Wah-sim “Wallace Yip” - Army
PFC Yip Wah-sim “Wallace Yip” was born in 1923 at Taihen village, Taishan (Hoishan) county, Guangdong province. His father brought him to California at the age of ten in 1933. Wally Yip was detained on Angel Island and interrogated for several weeks before entering the country. He came to live with an older sister and her husband at their laundry in New Orleans. He spent every summer working at a grocery store in Leland, Mississippi, belonging to the family of his friend, future WWII veteran Beck H. Gee. Wally Yip was drafted into the U.S. Army in 1943. Trained as a mortarman, he was assigned to the Third Army, 79th Infantry Division. He landed at Utah Beach six days after the initial Normandy invasion, clearing German resistance between Cherbourg and St. Lo, and joining George Patton's drive across northern France. PFC Wally Yip won the Bronze Star in this campaign. He was wounded by artillery fire during the approach to the Rhine and hospitalized for six weeks. Yip was awarded the Purple Heart for this injury. Returning to the front, he participated in the crossing of the Rhine north of Essen and the drive across Germany, before participating in the occupation of Czechoslovakia. He returned to New Orleans in 1945, and in 1947, he visited his home village and married Lew Hong-lee “Lily Yip.” Wally and Lily Yip lived in San Francisco for a year, before returning to New Orleans, where they raised five children together. Wally Yip worked several jobs, then purchased a laundry in 1957, which he managed with his wife until their retirement in 1996. Wally Yip passed away in 2012. His medals are on display at the Purple Heart Conference Room at the National World War II Museum in New Orleans.
Tuck Y. Young - Army
Tuck Y. Young was one of two MS River Delta Chinese WW2 KIA, Bronze Star and Purple Heart recipient Tuck volunteered to serve his country despite the gross discrimination and injustices he faced both at home and in the Army.
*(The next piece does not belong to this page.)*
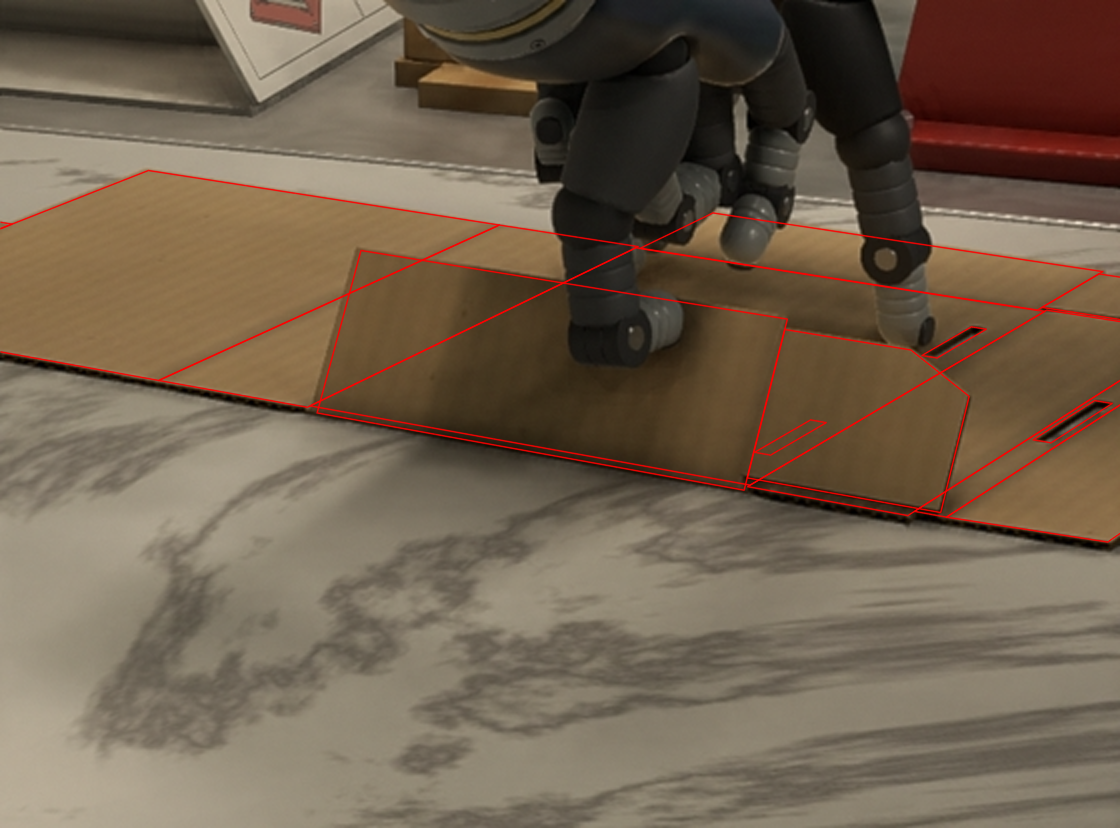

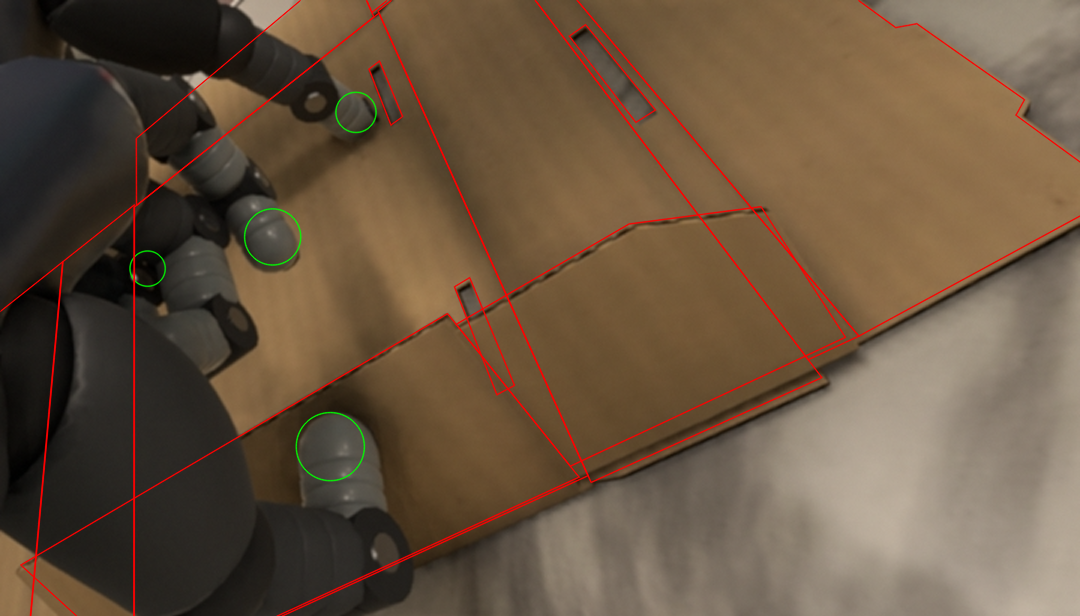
Growing up in the Jim Crow South the son of a materially-poor but family-rich widow merchant, he gave the ultimate sacrifice on the front-lines at Kakuza Ridge on Okinawa as part of the Army’s “integrated but segregated self-proclaimed yellow brigades.” He was in the initial Philippines liberating force on Oct 20, 1944 under General MacArthur and his medical detachment was cited for Meritorious Unit Commendation over the ensuing two-month period of “rigorous combat conditions.” His selflessness, which both deprived him of a full life and had significant repercussions on the surviving family, paved the way in both spirit and example for his siblings and countless nephews/nieces who have gone on to earn numerous Ivy League degrees and become highly productive Americans. As the national debate continues over “illegal immigrants”, the story of Tuck and similar countless “illegal” (as defined by the discriminatory “yellow laws” that were finally fully repealed in 1965) Chinese immigrants’ contributions to America cannot be underestimated. Tuck was the epitome of what makes America GREAT: integrity, honesty, and selfless service to his country, ALL Americans, and her allies. He was no coward and would not let “bone-spurs” or seek a deferment, more less five, to interfere with fulfilling these noble ideals, including giving his last full measure.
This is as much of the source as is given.